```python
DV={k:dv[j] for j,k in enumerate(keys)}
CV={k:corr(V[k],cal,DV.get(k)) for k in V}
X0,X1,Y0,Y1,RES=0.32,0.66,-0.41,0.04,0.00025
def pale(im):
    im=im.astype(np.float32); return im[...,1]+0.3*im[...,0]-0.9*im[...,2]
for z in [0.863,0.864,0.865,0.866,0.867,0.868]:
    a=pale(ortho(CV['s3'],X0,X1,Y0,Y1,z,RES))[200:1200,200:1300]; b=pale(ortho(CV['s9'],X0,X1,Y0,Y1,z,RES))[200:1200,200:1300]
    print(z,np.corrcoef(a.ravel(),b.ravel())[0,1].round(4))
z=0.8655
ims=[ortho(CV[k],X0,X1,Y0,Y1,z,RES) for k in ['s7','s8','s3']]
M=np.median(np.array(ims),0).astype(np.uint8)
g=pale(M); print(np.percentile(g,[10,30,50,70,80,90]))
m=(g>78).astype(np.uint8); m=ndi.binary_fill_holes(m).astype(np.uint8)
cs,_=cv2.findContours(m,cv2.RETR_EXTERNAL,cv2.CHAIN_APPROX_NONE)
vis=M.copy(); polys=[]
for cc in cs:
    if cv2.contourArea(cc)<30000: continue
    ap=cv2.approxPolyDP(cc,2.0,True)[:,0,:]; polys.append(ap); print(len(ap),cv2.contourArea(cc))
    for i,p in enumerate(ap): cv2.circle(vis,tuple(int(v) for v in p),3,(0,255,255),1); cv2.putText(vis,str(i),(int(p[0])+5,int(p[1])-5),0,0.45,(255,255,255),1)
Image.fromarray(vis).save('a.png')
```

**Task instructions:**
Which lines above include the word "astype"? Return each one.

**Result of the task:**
    im=im.astype(np.float32); return im[...,1]+0.3*im[...,0]-0.9*im[...,2]
M=np.median(np.array(ims),0).astype(np.uint8)
m=(g>78).astype(np.uint8); m=ndi.binary_fill_holes(m).astype(np.uint8)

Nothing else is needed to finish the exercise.